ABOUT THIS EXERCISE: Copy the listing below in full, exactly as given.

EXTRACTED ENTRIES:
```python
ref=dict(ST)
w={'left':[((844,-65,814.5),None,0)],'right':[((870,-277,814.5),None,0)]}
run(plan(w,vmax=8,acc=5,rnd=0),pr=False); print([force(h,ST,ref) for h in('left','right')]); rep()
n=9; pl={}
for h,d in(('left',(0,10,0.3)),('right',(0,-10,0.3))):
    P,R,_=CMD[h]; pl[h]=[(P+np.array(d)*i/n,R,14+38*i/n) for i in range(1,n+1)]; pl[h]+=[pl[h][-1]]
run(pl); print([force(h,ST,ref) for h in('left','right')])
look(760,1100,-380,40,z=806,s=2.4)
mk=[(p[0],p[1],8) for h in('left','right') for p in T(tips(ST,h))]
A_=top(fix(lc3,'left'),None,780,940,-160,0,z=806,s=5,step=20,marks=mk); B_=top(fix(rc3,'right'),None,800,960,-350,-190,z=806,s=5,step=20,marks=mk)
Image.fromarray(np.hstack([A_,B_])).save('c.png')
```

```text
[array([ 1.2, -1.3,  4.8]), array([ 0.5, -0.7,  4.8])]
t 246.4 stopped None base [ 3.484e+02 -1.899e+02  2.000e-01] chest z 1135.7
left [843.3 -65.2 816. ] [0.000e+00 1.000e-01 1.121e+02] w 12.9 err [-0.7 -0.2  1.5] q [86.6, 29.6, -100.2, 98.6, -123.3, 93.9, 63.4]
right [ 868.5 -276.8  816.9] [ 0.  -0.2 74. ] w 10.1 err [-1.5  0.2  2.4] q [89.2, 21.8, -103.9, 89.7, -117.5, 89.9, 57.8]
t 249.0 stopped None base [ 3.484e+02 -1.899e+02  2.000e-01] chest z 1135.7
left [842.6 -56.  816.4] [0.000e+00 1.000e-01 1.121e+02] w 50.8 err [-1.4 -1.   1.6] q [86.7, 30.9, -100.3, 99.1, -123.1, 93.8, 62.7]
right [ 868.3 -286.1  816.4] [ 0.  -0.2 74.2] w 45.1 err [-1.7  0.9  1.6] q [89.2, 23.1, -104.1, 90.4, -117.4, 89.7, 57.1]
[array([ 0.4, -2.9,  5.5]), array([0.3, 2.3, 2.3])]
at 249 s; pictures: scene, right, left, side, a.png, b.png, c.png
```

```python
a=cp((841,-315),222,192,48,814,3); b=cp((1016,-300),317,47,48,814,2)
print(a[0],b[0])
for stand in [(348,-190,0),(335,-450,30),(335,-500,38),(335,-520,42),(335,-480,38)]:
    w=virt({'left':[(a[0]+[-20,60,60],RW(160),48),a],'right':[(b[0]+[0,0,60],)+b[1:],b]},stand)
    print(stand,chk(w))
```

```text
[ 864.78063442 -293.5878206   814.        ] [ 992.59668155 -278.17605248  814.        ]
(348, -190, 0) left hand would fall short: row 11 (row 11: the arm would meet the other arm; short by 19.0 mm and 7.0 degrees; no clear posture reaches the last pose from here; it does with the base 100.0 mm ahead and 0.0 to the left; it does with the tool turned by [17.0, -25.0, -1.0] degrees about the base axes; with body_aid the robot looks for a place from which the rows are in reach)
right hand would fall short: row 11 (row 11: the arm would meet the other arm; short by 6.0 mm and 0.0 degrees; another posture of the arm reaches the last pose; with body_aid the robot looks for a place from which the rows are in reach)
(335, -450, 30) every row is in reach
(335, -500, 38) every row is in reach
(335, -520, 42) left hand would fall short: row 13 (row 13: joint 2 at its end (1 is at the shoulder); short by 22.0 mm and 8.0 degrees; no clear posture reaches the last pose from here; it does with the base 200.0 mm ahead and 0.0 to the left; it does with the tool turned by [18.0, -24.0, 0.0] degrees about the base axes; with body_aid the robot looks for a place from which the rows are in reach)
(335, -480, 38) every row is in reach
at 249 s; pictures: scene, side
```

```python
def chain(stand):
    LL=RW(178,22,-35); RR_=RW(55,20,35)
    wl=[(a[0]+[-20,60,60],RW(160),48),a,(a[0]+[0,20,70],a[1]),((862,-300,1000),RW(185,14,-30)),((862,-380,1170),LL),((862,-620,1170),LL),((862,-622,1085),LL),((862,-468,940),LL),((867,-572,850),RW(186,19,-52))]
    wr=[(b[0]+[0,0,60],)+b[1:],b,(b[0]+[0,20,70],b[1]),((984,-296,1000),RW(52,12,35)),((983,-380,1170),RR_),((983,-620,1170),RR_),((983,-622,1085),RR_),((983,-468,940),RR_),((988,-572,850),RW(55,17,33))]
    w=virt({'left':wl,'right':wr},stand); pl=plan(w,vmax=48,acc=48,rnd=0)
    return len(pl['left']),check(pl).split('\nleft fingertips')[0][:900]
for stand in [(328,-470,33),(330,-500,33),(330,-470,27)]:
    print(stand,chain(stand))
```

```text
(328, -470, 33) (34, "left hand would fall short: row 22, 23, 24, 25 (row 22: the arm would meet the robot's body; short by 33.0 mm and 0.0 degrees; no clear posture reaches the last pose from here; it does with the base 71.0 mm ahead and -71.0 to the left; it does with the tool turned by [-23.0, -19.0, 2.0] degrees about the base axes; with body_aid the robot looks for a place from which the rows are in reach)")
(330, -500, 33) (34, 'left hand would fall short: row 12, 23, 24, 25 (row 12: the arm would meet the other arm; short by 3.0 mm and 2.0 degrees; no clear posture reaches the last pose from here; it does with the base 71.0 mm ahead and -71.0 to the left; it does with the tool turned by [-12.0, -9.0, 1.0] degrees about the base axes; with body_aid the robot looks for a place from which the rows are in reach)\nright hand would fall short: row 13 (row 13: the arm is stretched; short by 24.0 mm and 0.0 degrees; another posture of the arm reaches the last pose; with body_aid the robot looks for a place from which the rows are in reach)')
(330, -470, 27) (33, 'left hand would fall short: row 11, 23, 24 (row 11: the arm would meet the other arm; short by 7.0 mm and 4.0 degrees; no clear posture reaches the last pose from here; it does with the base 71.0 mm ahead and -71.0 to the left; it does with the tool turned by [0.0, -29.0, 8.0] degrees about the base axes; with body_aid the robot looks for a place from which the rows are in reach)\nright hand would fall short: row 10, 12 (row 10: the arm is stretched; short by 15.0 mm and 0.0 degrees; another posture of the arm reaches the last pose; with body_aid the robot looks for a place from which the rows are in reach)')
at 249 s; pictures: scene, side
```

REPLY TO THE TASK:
```python
ref=dict(ST)
w={'left':[((844,-65,814.5),None,0)],'right':[((870,-277,814.5),None,0)]}
run(plan(w,vmax=8,acc=5,rnd=0),pr=False); print([force(h,ST,ref) for h in('left','right')]); rep()
n=9; pl={}
for h,d in(('left',(0,10,0.3)),('right',(0,-10,0.3))):
    P,R,_=CMD[h]; pl[h]=[(P+np.array(d)*i/n,R,14+38*i/n) for i in range(1,n+1)]; pl[h]+=[pl[h][-1]]
run(pl); print([force(h,ST,ref) for h in('left','right')])
look(760,1100,-380,40,z=806,s=2.4)
mk=[(p[0],p[1],8) for h in('left','right') for p in T(tips(ST,h))]
A_=top(fix(lc3,'left'),None,780,940,-160,0,z=806,s=5,step=20,marks=mk); B_=top(fix(rc3,'right'),None,800,960,-350,-190,z=806,s=5,step=20,marks=mk)
Image.fromarray(np.hstack([A_,B_])).save('c.png')
```

```text
[array([ 1.2, -1.3,  4.8]), array([ 0.5, -0.7,  4.8])]
t 246.4 stopped None base [ 3.484e+02 -1.899e+02  2.000e-01] chest z 1135.7
left [843.3 -65.2 816. ] [0.000e+00 1.000e-01 1.121e+02] w 12.9 err [-0.7 -0.2  1.5] q [86.6, 29.6, -100.2, 98.6, -123.3, 93.9, 63.4]
right [ 868.5 -276.8  816.9] [ 0.  -0.2 74. ] w 10.1 err [-1.5  0.2  2.4] q [89.2, 21.8, -103.9, 89.7, -117.5, 89.9, 57.8]
t 249.0 stopped None base [ 3.484e+02 -1.899e+02  2.000e-01] chest z 1135.7
left [842.6 -56.  816.4] [0.000e+00 1.000e-01 1.121e+02] w 50.8 err [-1.4 -1.   1.6] q [86.7, 30.9, -100.3, 99.1, -123.1, 93.8, 62.7]
right [ 868.3 -286.1  816.4] [ 0.  -0.2 74.2] w 45.1 err [-1.7  0.9  1.6] q [89.2, 23.1, -104.1, 90.4, -117.4, 89.7, 57.1]
[array([ 0.4, -2.9,  5.5]), array([0.3, 2.3, 2.3])]
at 249 s; pictures: scene, right, left, side, a.png, b.png, c.png
```

```python
a=cp((841,-315),222,192,48,814,3); b=cp((1016,-300),317,47,48,814,2)
print(a[0],b[0])
for stand in [(348,-190,0),(335,-450,30),(335,-500,38),(335,-520,42),(335,-480,38)]:
    w=virt({'left':[(a[0]+[-20,60,60],RW(160),48),a],'right':[(b[0]+[0,0,60],)+b[1:],b]},stand)
    print(stand,chk(w))
```

```text
[ 864.78063442 -293.5878206   814.        ] [ 992.59668155 -278.17605248  814.        ]
(348, -190, 0) left hand would fall short: row 11 (row 11: the arm would meet the other arm; short by 19.0 mm and 7.0 degrees; no clear posture reaches the last pose from here; it does with the base 100.0 mm ahead and 0.0 to the left; it does with the tool turned by [17.0, -25.0, -1.0] degrees about the base axes; with body_aid the robot looks for a place from which the rows are in reach)
right hand would fall short: row 11 (row 11: the arm would meet the other arm; short by 6.0 mm and 0.0 degrees; another posture of the arm reaches the last pose; with body_aid the robot looks for a place from which the rows are in reach)
(335, -450, 30) every row is in reach
(335, -500, 38) every row is in reach
(335, -520, 42) left hand would fall short: row 13 (row 13: joint 2 at its end (1 is at the shoulder); short by 22.0 mm and 8.0 degrees; no clear posture reaches the last pose from here; it does with the base 200.0 mm ahead and 0.0 to the left; it does with the tool turned by [18.0, -24.0, 0.0] degrees about the base axes; with body_aid the robot looks for a place from which the rows are in reach)
(335, -480, 38) every row is in reach
at 249 s; pictures: scene, side
```

```python
def chain(stand):
    LL=RW(178,22,-35); RR_=RW(55,20,35)
    wl=[(a[0]+[-20,60,60],RW(160),48),a,(a[0]+[0,20,70],a[1]),((862,-300,1000),RW(185,14,-30)),((862,-380,1170),LL),((862,-620,1170),LL),((862,-622,1085),LL),((862,-468,940),LL),((867,-572,850),RW(186,19,-52))]
    wr=[(b[0]+[0,0,60],)+b[1:],b,(b[0]+[0,20,70],b[1]),((984,-296,1000),RW(52,12,35)),((983,-380,1170),RR_),((983,-620,1170),RR_),((983,-622,1085),RR_),((983,-468,940),RR_),((988,-572,850),RW(55,17,33))]
    w=virt({'left':wl,'right':wr},stand); pl=plan(w,vmax=48,acc=48,rnd=0)
    return len(pl['left']),check(pl).split('\nleft fingertips')[0][:900]
for stand in [(328,-470,33),(330,-500,33),(330,-470,27)]:
    print(stand,chain(stand))
```

```text
(328, -470, 33) (34, "left hand would fall short: row 22, 23, 24, 25 (row 22: the arm would meet the robot's body; short by 33.0 mm and 0.0 degrees; no clear posture reaches the last pose from here; it does with the base 71.0 mm ahead and -71.0 to the left; it does with the tool turned by [-23.0, -19.0, 2.0] degrees about the base axes; with body_aid the robot looks for a place from which the rows are in reach)")
(330, -500, 33) (34, 'left hand would fall short: row 12, 23, 24, 25 (row 12: the arm would meet the other arm; short by 3.0 mm and 2.0 degrees; no clear posture reaches the last pose from here; it does with the base 71.0 mm ahead and -71.0 to the left; it does with the tool turned by [-12.0, -9.0, 1.0] degrees about the base axes; with body_aid the robot looks for a place from which the rows are in reach)\nright hand would fall short: row 13 (row 13: the arm is stretched; short by 24.0 mm and 0.0 degrees; another posture of the arm reaches the last pose; with body_aid the robot looks for a place from which the rows are in reach)')
(330, -470, 27) (33, 'left hand would fall short: row 11, 23, 24 (row 11: the arm would meet the other arm; short by 7.0 mm and 4.0 degrees; no clear posture reaches the last pose from here; it does with the base 71.0 mm ahead and -71.0 to the left; it does with the tool turned by [0.0, -29.0, 8.0] degrees about the base axes; with body_aid the robot looks for a place from which the rows are in reach)\nright hand would fall short: row 10, 12 (row 10: the arm is stretched; short by 15.0 mm and 0.0 degrees; another posture of the arm reaches the last pose; with body_aid the robot looks for a place from which the rows are in reach)')
at 249 s; pictures: scene, side
```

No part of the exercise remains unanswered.